Lekarze obrażenia poszkodowanego ocenili jako ciężkie. Dwa ciosy: jeden wymierzony w twarz, drugi – ramię, mogły się skończyć dla niego śmiercią! To cud, że w ogóle uszedł z życiem.
Do zdarzenia doszło w niedzielę na terenie gminy Dywity. Pod sklepem spożywczym między 2 mężczyznami dochodzi do sprzeczki, która w mgnieniu oka przeradza się w bójkę. Nagle jeden z nich – Daniel F. (20 l.) – opuszcza miejsce bijatyki i udaje się w kierunku swojego domu, by po chwili wrócić z nożem kuchennym.
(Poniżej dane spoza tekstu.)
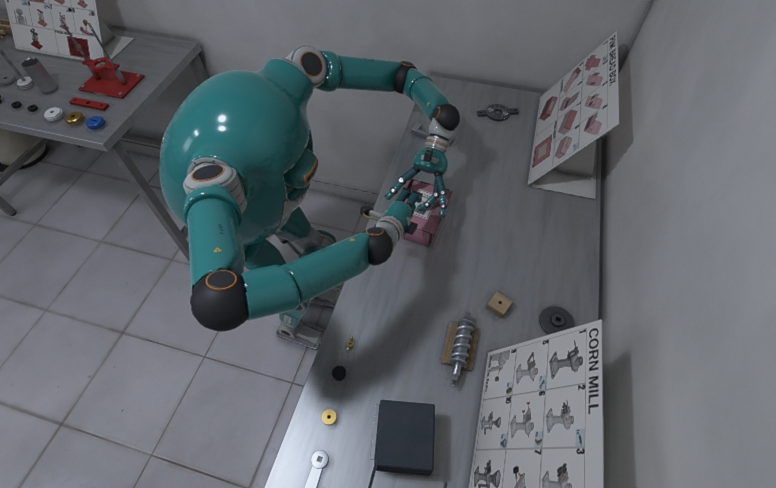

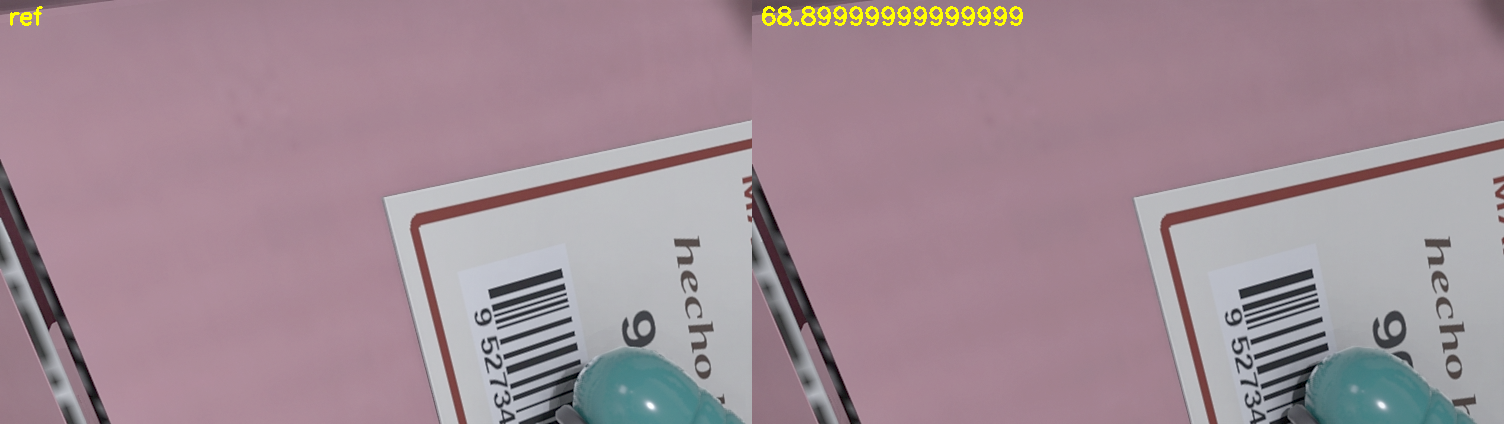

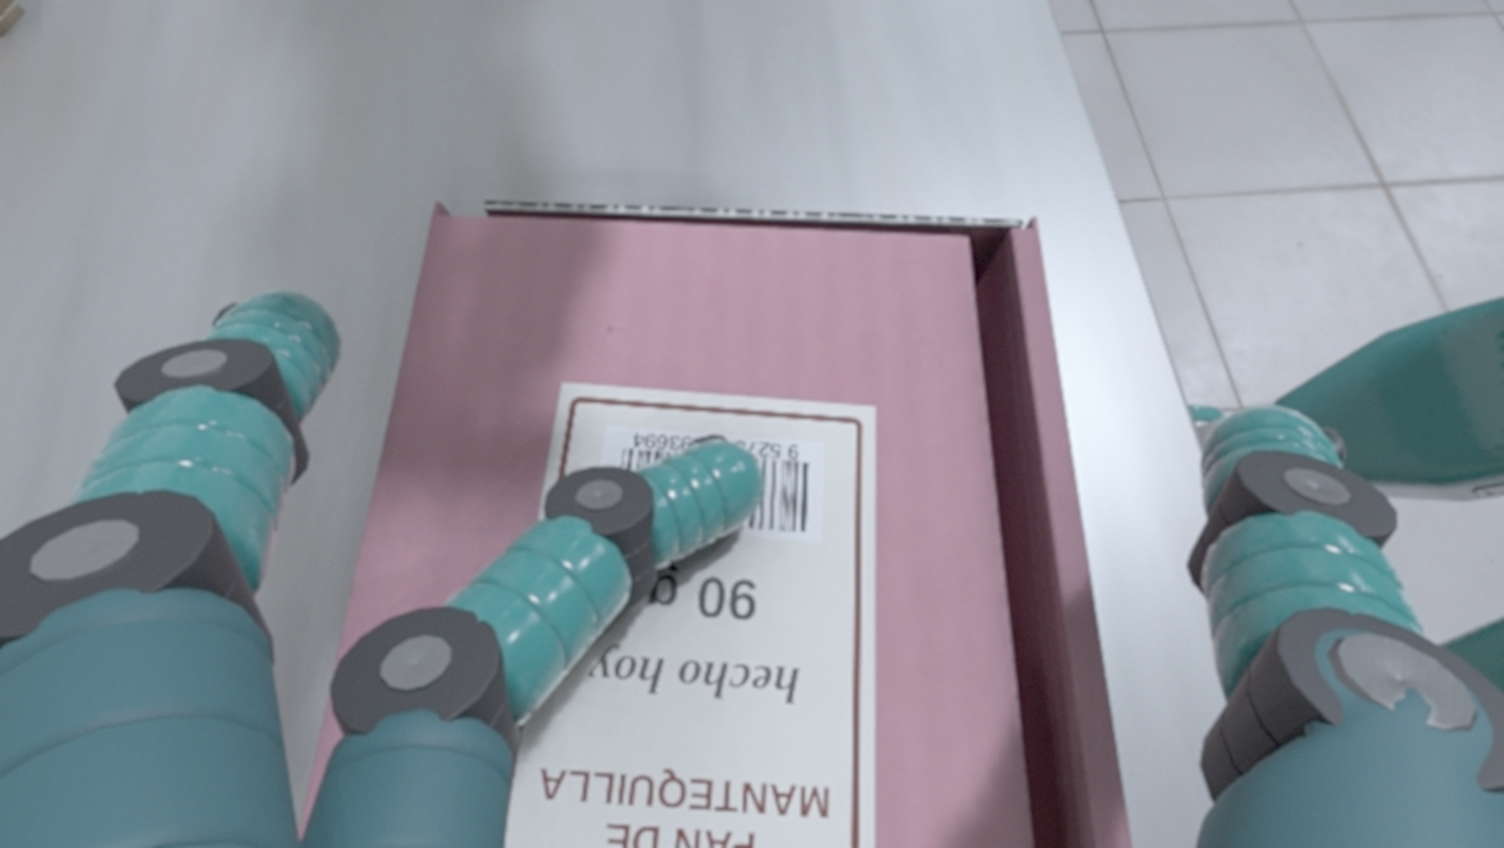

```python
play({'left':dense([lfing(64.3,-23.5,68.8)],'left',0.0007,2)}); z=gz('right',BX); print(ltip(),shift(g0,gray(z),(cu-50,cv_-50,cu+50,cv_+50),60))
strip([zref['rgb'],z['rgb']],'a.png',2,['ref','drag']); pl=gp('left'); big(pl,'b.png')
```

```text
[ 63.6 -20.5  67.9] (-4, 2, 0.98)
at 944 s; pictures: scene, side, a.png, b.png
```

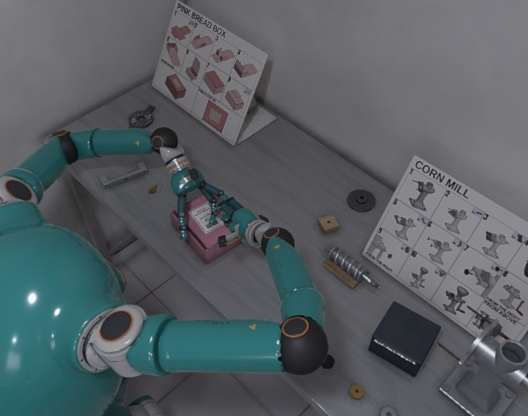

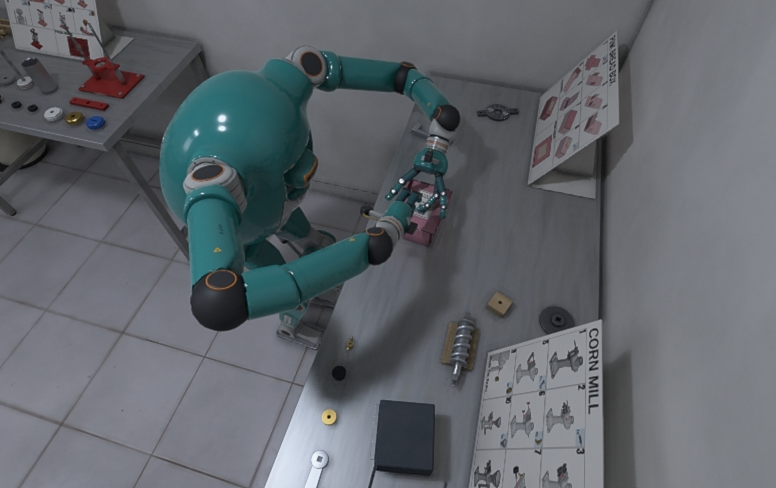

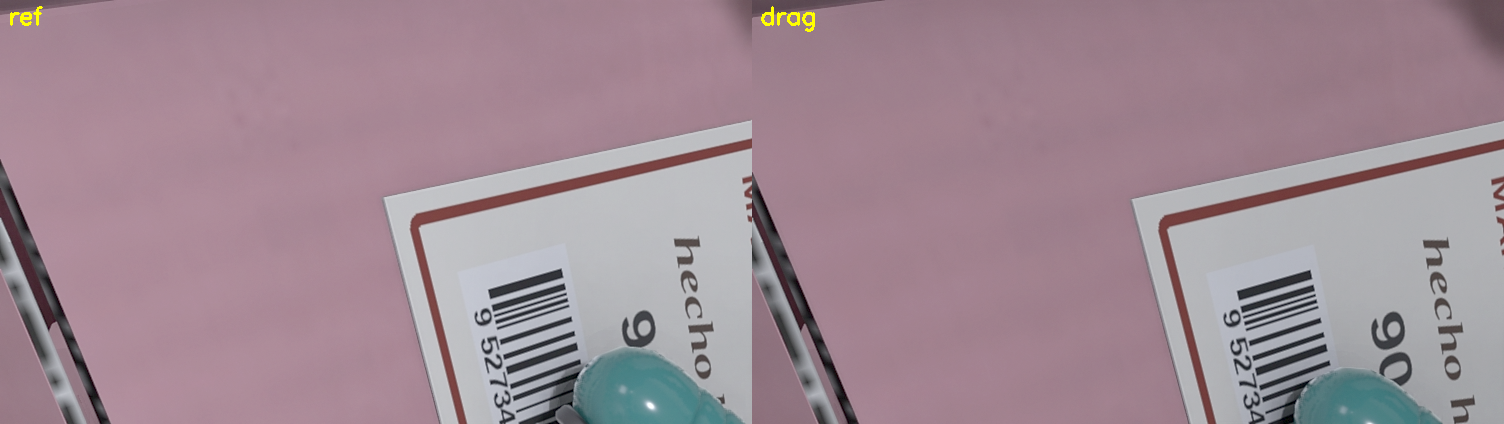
Bez chwili wahania zadaje dwa ciosy: jeden skierowany w twarz, drugi – ramię. Przerażony tym co zrobił, ucieka z miejsca zdarzenia. Ofiarę z ciężkimi ranami bezzwłocznie przewieziono do szpitala.
Daniela F. schwytano następnego dnia. Zgromadzony materiał dowodowy pozwolił na przedstawienie mu zarzutu spowodowania ciężkiego uszczerbku na zdrowiu realnie zagrażającemu życiu i zdrowiu. Nożownik złożył w tej sprawie obszerne zeznania i przyznał się do zarzucanego mu czynu. Jak się okazało, był już w przeszłości notowany za przestępstwa kradzieży, pobicia i uszkodzenia ciała.
Sprawca powiedział w sądzie, że działał w akcie zemsty. We wtorek sąd zastosował wobec niego 3 miesiące aresztu. Kodeks karny za spowodowanie ciężkiego uszczerbku na zdrowiu realnie zagrażającemu życiu i zdrowiu przewiduje karę nawet 10 lat pozbawienia wolności.